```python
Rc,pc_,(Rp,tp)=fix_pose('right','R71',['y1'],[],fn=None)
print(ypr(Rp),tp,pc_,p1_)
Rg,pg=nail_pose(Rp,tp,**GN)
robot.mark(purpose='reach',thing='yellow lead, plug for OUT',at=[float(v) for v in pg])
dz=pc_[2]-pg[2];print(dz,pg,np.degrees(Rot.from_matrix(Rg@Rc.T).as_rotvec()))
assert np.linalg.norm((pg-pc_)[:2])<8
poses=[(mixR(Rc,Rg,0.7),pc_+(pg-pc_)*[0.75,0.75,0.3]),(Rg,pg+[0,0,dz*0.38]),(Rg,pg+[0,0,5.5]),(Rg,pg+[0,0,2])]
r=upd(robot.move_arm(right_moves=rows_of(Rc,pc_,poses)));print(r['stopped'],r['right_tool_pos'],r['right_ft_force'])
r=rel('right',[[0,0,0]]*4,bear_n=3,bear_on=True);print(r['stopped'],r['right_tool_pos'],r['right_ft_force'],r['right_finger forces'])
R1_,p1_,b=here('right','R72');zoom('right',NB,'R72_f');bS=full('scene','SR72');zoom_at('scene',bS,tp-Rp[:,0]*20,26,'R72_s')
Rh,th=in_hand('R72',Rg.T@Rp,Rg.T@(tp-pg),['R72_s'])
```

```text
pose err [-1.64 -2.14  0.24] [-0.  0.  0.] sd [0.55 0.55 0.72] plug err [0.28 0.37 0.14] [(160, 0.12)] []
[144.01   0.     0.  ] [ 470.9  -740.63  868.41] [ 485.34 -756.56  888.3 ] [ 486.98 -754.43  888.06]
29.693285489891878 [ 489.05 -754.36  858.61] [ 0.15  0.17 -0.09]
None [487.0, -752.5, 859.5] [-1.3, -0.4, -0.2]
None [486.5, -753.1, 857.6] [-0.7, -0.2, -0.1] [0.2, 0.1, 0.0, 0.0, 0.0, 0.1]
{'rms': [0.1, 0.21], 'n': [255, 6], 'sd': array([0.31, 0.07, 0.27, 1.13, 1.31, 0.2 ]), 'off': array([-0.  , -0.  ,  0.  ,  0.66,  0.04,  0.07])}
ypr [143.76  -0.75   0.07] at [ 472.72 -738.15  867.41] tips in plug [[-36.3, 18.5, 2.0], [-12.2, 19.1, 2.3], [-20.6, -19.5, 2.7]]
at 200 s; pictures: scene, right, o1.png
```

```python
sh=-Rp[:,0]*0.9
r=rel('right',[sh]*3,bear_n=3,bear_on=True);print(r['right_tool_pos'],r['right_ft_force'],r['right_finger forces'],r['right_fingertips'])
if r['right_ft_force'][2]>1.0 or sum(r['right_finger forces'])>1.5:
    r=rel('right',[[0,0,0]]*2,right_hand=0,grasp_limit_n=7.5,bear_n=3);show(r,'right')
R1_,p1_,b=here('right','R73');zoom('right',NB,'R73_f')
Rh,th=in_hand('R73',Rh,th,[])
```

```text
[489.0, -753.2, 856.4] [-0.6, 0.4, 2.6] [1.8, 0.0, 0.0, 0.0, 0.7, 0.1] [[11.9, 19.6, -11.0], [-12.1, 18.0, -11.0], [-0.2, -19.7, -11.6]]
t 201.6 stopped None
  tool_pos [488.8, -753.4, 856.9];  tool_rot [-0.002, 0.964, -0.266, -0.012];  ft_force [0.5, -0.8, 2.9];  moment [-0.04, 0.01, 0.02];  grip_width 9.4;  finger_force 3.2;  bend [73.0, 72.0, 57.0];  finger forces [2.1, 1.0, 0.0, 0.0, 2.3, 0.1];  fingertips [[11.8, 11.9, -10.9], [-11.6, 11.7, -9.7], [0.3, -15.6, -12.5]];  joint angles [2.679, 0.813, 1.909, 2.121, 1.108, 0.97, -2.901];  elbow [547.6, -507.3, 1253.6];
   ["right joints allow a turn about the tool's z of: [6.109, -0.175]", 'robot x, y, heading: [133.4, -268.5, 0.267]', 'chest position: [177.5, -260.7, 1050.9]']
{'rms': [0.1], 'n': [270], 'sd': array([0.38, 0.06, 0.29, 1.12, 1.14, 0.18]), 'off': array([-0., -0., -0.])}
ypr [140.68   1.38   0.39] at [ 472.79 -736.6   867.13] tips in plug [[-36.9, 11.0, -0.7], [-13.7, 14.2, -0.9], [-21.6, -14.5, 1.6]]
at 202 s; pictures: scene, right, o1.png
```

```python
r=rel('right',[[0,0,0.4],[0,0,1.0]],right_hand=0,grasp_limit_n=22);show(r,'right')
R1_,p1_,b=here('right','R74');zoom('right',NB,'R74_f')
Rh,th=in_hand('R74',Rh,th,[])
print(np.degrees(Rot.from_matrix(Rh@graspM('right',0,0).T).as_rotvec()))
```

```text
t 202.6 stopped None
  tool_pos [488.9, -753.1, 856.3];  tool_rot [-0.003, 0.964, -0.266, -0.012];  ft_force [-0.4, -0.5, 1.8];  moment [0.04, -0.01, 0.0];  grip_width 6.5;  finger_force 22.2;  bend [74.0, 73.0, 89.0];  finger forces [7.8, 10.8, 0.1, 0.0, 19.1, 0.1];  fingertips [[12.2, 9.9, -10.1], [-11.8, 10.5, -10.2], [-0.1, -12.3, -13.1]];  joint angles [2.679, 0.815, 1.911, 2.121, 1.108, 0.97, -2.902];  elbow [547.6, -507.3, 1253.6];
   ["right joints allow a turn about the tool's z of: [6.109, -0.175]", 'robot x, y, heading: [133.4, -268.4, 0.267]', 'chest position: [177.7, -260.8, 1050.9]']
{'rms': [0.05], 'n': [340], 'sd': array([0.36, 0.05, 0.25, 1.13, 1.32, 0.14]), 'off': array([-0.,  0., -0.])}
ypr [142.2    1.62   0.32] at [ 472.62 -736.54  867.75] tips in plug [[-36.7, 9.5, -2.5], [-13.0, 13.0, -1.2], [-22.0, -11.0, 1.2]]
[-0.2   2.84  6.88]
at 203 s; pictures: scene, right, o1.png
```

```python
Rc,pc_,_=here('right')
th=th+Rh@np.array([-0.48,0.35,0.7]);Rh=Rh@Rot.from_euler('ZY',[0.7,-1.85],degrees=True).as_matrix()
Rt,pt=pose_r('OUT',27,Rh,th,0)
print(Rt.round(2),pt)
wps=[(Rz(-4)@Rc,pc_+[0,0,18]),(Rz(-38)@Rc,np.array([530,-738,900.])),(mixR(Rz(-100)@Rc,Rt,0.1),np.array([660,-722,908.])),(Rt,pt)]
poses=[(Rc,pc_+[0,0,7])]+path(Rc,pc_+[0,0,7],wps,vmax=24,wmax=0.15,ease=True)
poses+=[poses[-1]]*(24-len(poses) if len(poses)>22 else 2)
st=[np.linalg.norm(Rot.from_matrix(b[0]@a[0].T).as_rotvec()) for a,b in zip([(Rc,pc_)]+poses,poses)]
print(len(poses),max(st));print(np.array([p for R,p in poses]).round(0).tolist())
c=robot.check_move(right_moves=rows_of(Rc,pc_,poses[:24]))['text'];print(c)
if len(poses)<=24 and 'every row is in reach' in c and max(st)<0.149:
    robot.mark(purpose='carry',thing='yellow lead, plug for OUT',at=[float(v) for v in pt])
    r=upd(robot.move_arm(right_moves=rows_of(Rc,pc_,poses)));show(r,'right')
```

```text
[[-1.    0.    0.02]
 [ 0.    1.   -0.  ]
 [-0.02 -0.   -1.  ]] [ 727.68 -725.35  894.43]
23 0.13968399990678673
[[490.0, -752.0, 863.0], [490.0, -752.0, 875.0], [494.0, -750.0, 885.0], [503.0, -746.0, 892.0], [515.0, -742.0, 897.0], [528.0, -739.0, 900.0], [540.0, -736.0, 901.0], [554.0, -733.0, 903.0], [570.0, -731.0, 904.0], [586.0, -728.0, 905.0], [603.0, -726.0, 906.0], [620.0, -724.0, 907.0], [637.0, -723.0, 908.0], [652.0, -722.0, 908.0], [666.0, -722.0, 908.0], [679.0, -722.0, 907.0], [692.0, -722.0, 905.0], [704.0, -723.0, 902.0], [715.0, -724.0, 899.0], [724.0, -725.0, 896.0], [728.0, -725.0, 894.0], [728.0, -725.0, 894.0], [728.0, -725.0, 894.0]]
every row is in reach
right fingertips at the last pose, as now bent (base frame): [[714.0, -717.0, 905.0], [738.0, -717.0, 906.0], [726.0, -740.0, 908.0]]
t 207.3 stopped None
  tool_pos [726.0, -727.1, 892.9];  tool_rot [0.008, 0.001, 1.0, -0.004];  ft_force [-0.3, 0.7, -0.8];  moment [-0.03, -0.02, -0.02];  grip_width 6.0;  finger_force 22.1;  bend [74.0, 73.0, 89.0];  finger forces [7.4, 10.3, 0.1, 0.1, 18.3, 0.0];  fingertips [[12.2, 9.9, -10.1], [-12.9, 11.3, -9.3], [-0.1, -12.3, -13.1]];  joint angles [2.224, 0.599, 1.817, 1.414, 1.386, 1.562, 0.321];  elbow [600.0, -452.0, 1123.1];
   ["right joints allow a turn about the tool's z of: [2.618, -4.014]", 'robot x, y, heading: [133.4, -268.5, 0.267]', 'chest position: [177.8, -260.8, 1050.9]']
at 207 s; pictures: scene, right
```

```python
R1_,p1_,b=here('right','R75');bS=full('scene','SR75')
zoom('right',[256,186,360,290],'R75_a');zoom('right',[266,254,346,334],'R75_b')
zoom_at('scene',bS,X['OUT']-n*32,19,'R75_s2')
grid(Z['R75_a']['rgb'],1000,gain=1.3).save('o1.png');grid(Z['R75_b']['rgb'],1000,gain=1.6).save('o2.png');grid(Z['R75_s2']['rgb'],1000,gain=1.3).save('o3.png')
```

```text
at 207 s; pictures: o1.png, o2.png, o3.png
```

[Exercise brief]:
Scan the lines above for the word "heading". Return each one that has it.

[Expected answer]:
   ["right joints allow a turn about the tool's z of: [6.109, -0.175]", 'robot x, y, heading: [133.4, -268.5, 0.267]', 'chest position: [177.5, -260.7, 1050.9]']
   ["right joints allow a turn about the tool's z of: [6.109, -0.175]", 'robot x, y, heading: [133.4, -268.4, 0.267]', 'chest position: [177.7, -260.8, 1050.9]']
   ["right joints allow a turn about the tool's z of: [2.618, -4.014]", 'robot x, y, heading: [133.4, -268.5, 0.267]', 'chest position: [177.8, -260.8, 1050.9]']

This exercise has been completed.